Does the description disclose side effects, auth requirements, rate limits, or destructive behavior?

With no annotations provided, the description carries full burden and does well by disclosing: the API source (Aster Finance), output format (Markdown table), error conditions (API failures or processing errors), and default behavior (limit defaults to 100). It doesn't mention authentication requirements, rate limits, or whether this is a real-time or cached data source.

Agents need to know what a tool does to the world before calling it. Descriptions should go beyond structured annotations to explain consequences.

Conciseness5/5

Is the description appropriately sized, front-loaded, and free of redundancy?

The description is efficiently structured with a clear purpose statement followed by well-organized sections for Parameters, Returns, and Raises. Every sentence adds value with no redundancy or unnecessary information.

Shorter descriptions cost fewer tokens and are easier for agents to parse. Every sentence should earn its place.

Completeness4/5

Given the tool's complexity, does the description cover enough for an agent to succeed on first attempt?

For a 2-parameter tool with no annotations and no output schema, the description provides good coverage of what the tool does, parameters, return format, and error conditions. It could be more complete by mentioning authentication requirements, rate limits, or data freshness, but covers the essential aspects well given the context.

Complex tools with many parameters or behaviors need more documentation. Simple tools need less. This dimension scales expectations accordingly.

Parameters5/5

Does the description clarify parameter syntax, constraints, interactions, or defaults beyond what the schema provides?

With 0% schema description coverage, the description fully compensates by providing detailed parameter information: symbol meaning (trading pair with examples), limit options (specific enumerated values 5-5000), default behavior (100 if None), and case-insensitivity for symbol. This adds significant value beyond the bare schema.

Input schemas describe structure but not intent. Descriptions should explain non-obvious parameter relationships and valid value ranges.

Purpose5/5

Does the description clearly state what the tool does and how it differs from similar tools?

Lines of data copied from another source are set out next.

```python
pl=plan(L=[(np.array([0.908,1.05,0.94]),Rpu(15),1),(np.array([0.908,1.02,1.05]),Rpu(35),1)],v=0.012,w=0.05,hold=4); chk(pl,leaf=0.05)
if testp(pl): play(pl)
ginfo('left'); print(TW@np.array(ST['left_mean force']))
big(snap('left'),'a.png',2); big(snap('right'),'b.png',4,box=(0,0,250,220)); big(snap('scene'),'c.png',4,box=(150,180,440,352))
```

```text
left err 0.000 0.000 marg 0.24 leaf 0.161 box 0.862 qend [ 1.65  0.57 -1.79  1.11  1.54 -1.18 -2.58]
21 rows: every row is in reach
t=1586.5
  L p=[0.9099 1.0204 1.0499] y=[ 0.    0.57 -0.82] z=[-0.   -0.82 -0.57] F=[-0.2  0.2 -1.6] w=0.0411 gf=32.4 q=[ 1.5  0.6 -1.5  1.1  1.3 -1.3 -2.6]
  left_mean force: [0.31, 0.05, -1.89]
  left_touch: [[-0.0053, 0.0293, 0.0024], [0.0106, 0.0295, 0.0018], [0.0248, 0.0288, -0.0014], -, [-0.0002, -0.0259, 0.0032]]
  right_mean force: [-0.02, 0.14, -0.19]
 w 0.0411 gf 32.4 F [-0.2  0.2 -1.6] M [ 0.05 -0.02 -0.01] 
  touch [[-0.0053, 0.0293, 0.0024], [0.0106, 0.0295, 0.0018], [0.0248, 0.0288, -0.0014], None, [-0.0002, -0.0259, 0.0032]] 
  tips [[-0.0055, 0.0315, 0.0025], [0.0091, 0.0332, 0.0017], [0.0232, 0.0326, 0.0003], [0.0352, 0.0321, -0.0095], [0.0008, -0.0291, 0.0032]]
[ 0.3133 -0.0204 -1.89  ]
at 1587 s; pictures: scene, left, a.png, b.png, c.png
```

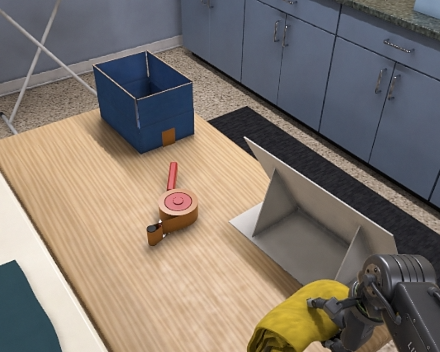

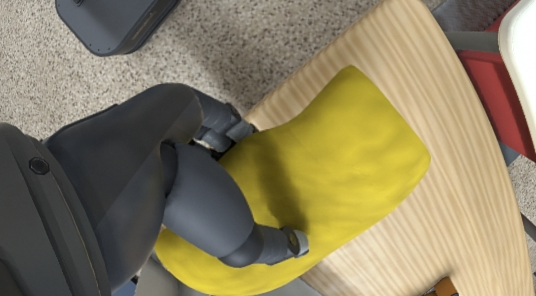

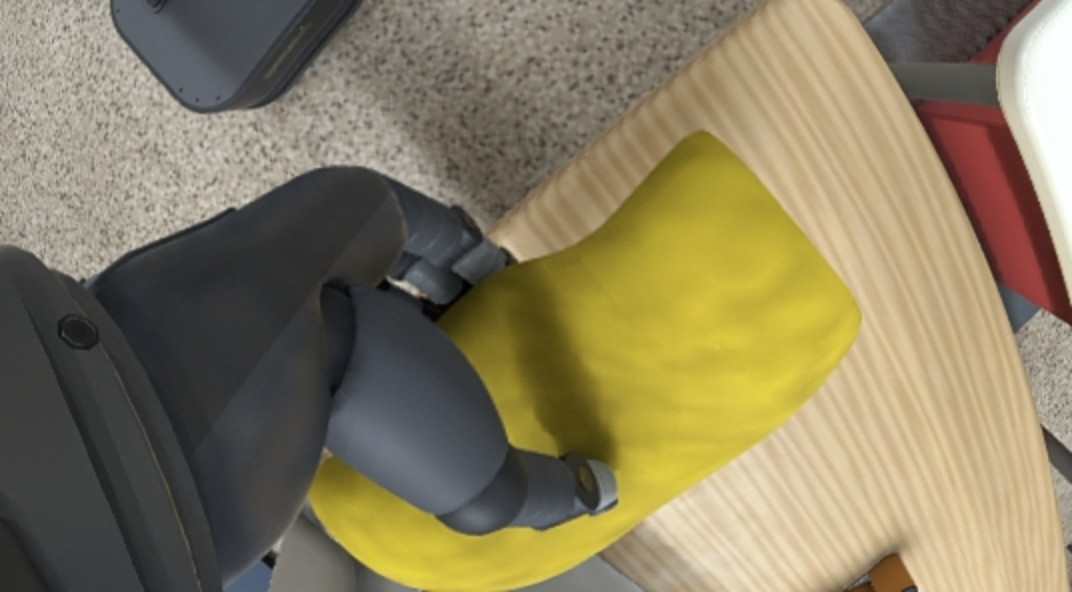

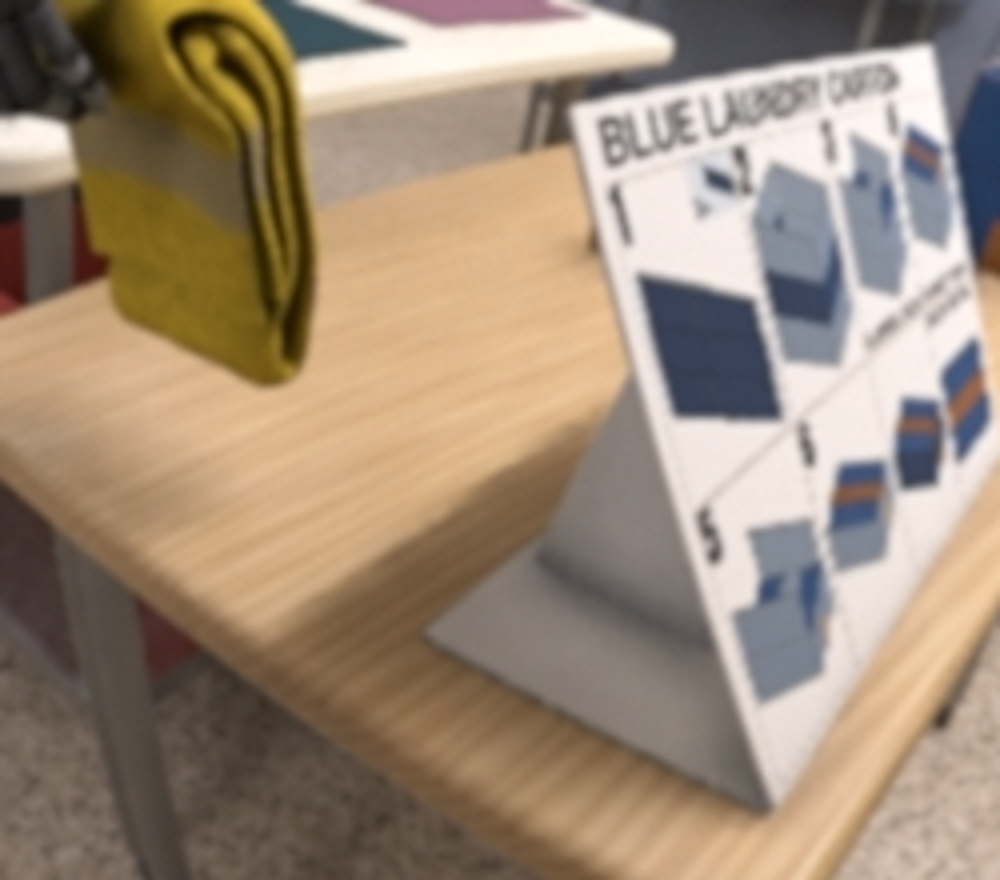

The description clearly states the specific action ('Fetch order book data'), resource ('from Aster Finance API'), and output format ('return as Markdown table text'). It distinguishes this tool from sibling tools like get_latest_price or get_recent_trades by focusing on order book depth data rather than price quotes or trade history.

Agents choose between tools based on descriptions. A clear purpose with a specific verb and resource helps agents select the right tool.

Usage Guidelines3/5

Does the description explain when to use this tool, when not to, or what alternatives exist?

The description implies usage for obtaining order book data but doesn't explicitly state when to use this tool versus alternatives like get_order_book_ticker (which might provide summary data) or get_latest_price (for single price points). No guidance is given about prerequisites, rate limits, or specific use cases.

Agents often have multiple tools that could apply. Explicit usage guidance like "use X instead of Y when Z" prevents misuse.